そこに、希望の光を見せてくれる人物が現れた。フレデリック・ヘンリー・ロイスである。ロールズとは対照的に貧しい粉ひきの息子として生まれた彼は、苦学の末に電気製品の会社を興し、事業を成功させていた。
先進的な設計思想で高品質なモデルを開発
ロイスは自動車の将来性に目をつけ、フランスのドコーヴィルを購入して最新の技術を学ぼうとする。しかし、彼が感じたのは失望だった。振動の激しさとコントロール性の悪さは、精密な電気製品を開発してきた彼にとって我慢のならないものだった。

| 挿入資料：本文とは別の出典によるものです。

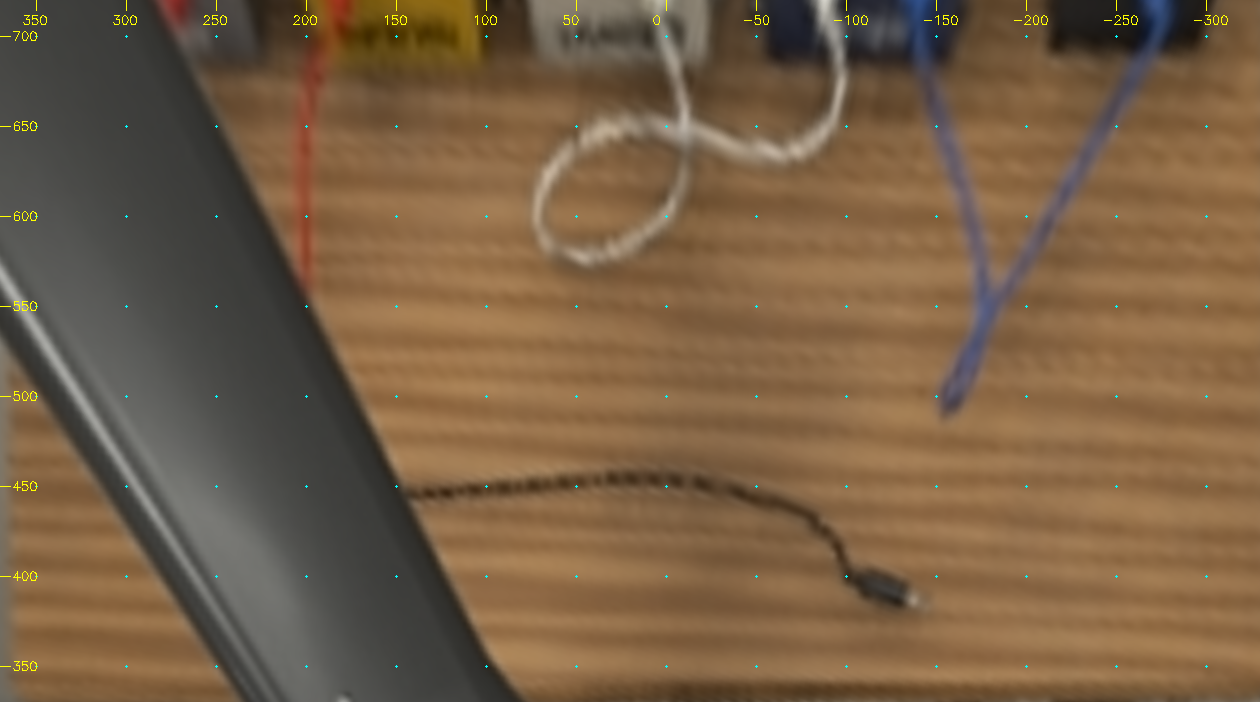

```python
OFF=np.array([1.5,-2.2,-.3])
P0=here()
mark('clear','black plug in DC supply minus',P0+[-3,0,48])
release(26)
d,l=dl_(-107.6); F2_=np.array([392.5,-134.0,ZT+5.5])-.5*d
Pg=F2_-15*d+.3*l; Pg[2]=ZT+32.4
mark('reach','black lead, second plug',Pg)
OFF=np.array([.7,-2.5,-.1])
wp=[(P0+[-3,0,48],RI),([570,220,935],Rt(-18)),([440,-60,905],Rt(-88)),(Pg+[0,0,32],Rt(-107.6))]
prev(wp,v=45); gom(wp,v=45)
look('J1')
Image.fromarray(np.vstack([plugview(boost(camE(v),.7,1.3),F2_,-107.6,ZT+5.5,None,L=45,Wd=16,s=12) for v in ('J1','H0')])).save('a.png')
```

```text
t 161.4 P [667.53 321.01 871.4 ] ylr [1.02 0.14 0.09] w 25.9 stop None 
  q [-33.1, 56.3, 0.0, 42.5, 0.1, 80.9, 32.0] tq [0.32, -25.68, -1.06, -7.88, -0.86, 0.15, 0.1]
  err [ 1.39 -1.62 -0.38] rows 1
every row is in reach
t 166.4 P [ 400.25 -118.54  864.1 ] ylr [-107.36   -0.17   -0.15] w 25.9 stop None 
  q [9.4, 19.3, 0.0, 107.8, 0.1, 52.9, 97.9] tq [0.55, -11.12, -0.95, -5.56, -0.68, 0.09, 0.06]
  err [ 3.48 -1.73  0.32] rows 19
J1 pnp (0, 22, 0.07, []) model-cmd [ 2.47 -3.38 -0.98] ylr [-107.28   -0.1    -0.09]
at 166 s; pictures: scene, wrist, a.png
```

ドコーヴィルを参考にしながらも徹底的に設計を洗い直し、1904年にロイスは水冷直列2気筒エンジンを搭載した「10HP」を完成させる。気化器と点火装置に工夫をこらしたこの試作車は、類のないスムーズさと静かさで人々を驚かせた。設計自体は平凡なものだったが、良質な材料を用いて工作精度を高めたことで飛躍的に品質を高めたのだ。完璧を求めてクオリティーを徹底的に追求するロールス・ロイスの考え方は、すでにこの時から芽生えていた。

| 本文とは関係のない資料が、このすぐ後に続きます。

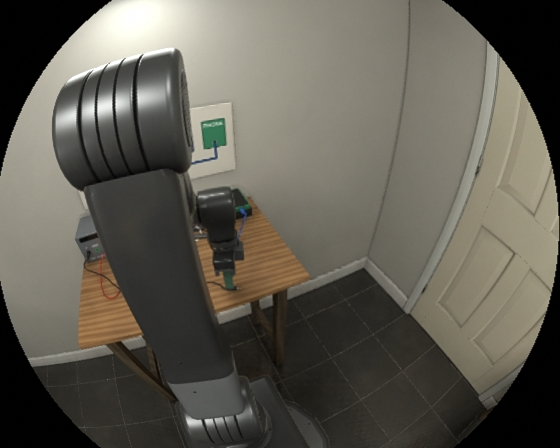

画期的な試作車のうわさを聞きつけたロールズはロイスと会い、2人が自動車の未来に関するビジョンを共有していることを感じ取った。すぐに独占販売を申し入れ、1904年12月に契約が結ばれる。ロイスは3気筒、4気筒、6気筒車を設計し、車名は2人の頭文字をハイフンで結んだものとすることが定められた。開発には時間がかかるかと思われたが、ロイスは瞬く間に3種のエンジンを作り上げ、1905年中にV型8気筒エンジンを搭載したモデルまで試作した。
驚異的な速さで開発できたのは、どのエンジンにも同じシリンダーブロックを使ったからだ。2気筒ずつ鋳造し、6気筒の場合はそれを3個並べる。今で言うモジュール構造の考え方で、ロイスが非常に合理的で先進的な設計思想を持っていたことがわかる。

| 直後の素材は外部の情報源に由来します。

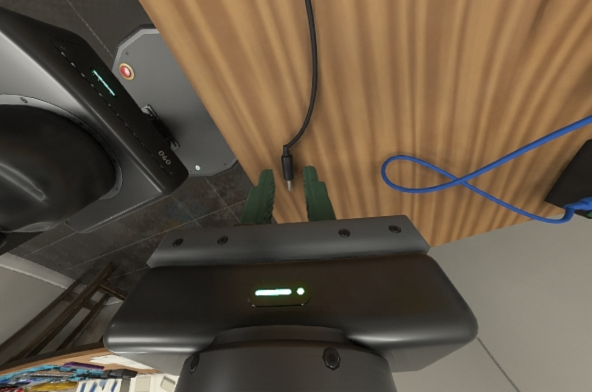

試作車はパリサロンに出品され、フランスの自動車業者に大きな衝撃を与えた。“自動車後進国”イギリスから、今までトップを走っていたフランスの製品をはるかに上回る品質の自動車が持ち込まれたのである。多くの受注を獲得し、1906年3月には正式にRolls-Royce Limitedが発足した。
戦場で高い信頼性が評価される
ロールス・ロイスはモータースポーツに積極的に取り組み、好成績をあげて声望を高めた。ロールズ自身がステアリングを握り、高性能をアピールしたのである。1906年11月のロンドン・オリンピア・ショーでデビューした新しい6気筒モデルの「40/50HP」では、耐久性を証明するために過酷なロングランに取り組んだ。グラスゴー-ロンドン間をノンストップで1万5000km走行し、その後シャシーとエンジンを分解して摩耗度を調べるというものである。
燃料コックの不具合で走行距離は1万4371kmにとどまったものの、これはシドレーが持っていたそれまでの記録の約2倍にあたる。分解してみると摩耗はステアリングホイールまわりにわずかに発見されただけで、必要な交換部品は2ポンド2シリング相当にとどまった。
このトライアルを行ったモデルはボディーが銀色に塗装され、“Silver Ghost”というプレートが取り付けられていた。静粛性とスムーズさを見せつけたことで人気が高まり、音もなく滑るように走るイメージを正確に表した「シルバーゴースト」の名は正式名称になった。ロールス・ロイスは、これ以降15年ほどの間はシルバーゴーストのみを生産した。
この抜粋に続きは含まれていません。